How to Hydrate Before a Heat Wave

It is going to be a hot one this weekend, and if you’re planning on hitting the gym, working outdoors, or just trying to stay active, your hydration game needs to level up—before the temperature spikes. Waiting until you’re drenched in sweat or feeling dizzy is too late. No matter what your activity of choice is when it’s hot out, pre-hydration is your best defense against fatigue, cramping, and other more serious heat-related events.

Here’s the recipe to staying ahead of the heat.
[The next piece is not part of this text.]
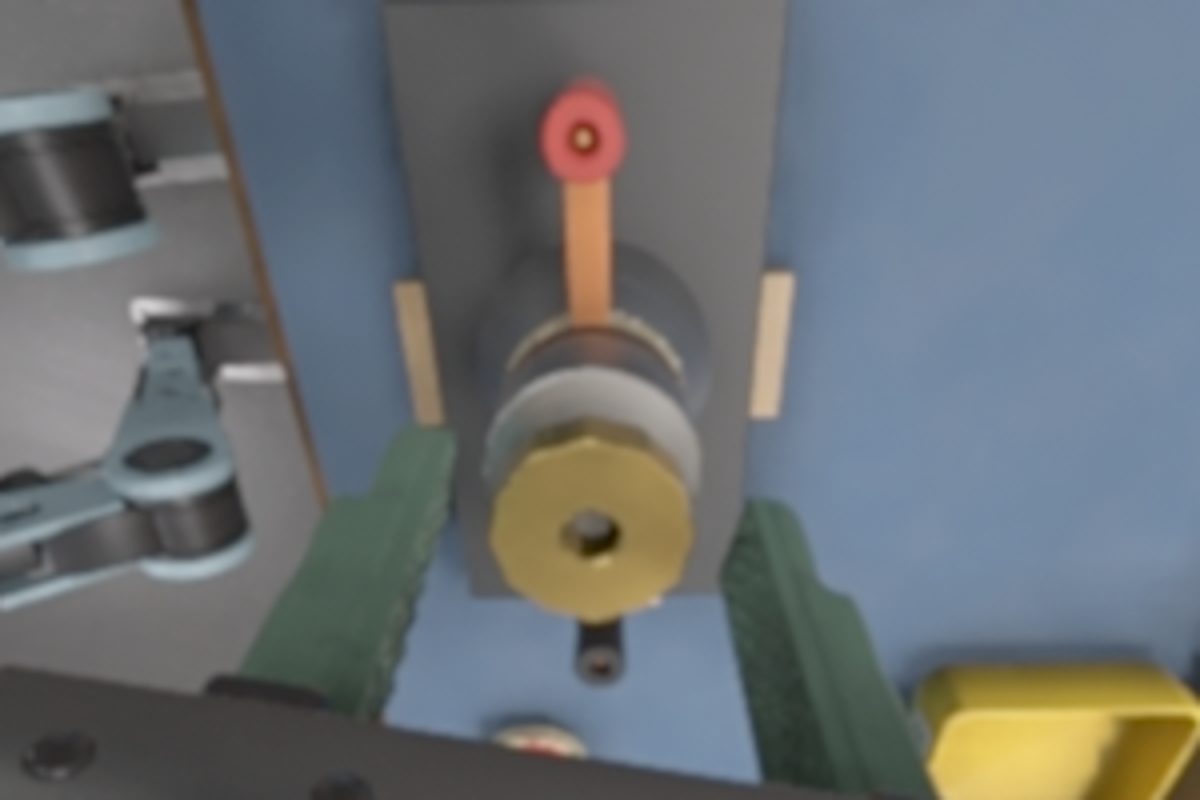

💧 Start hydrating 24–48 hours before the heat hits
Hydration isn’t just about the water bottle you carry around during your workout. It’s about prepping your body in the days leading up to the heat. Start increasing your water intake at least 1–2 days ahead of the forecasted heat wave.

👉 Aim for 0.5–1 oz of water per pound of bodyweight daily.
For example, a 160 lb person should be drinking 80–160 oz of fluids per day. Yes, that’s a lot, but your body will thank you.

🧂 Don’t skip the electrolytes
Water is only part of the equation. When you sweat, you lose sodium, potassium, and magnesium, which are all key minerals that help to keep your body functioning properly.
✅ Add an electrolyte drink or powder to one or two bottles of water each day.
✅ Snack on bananas, avocados, nuts, and lightly salted foods.
Avoid chugging gallons of plain water. This can actually dilute your electrolytes and increase the risk of hyponatremia (low blood sodium).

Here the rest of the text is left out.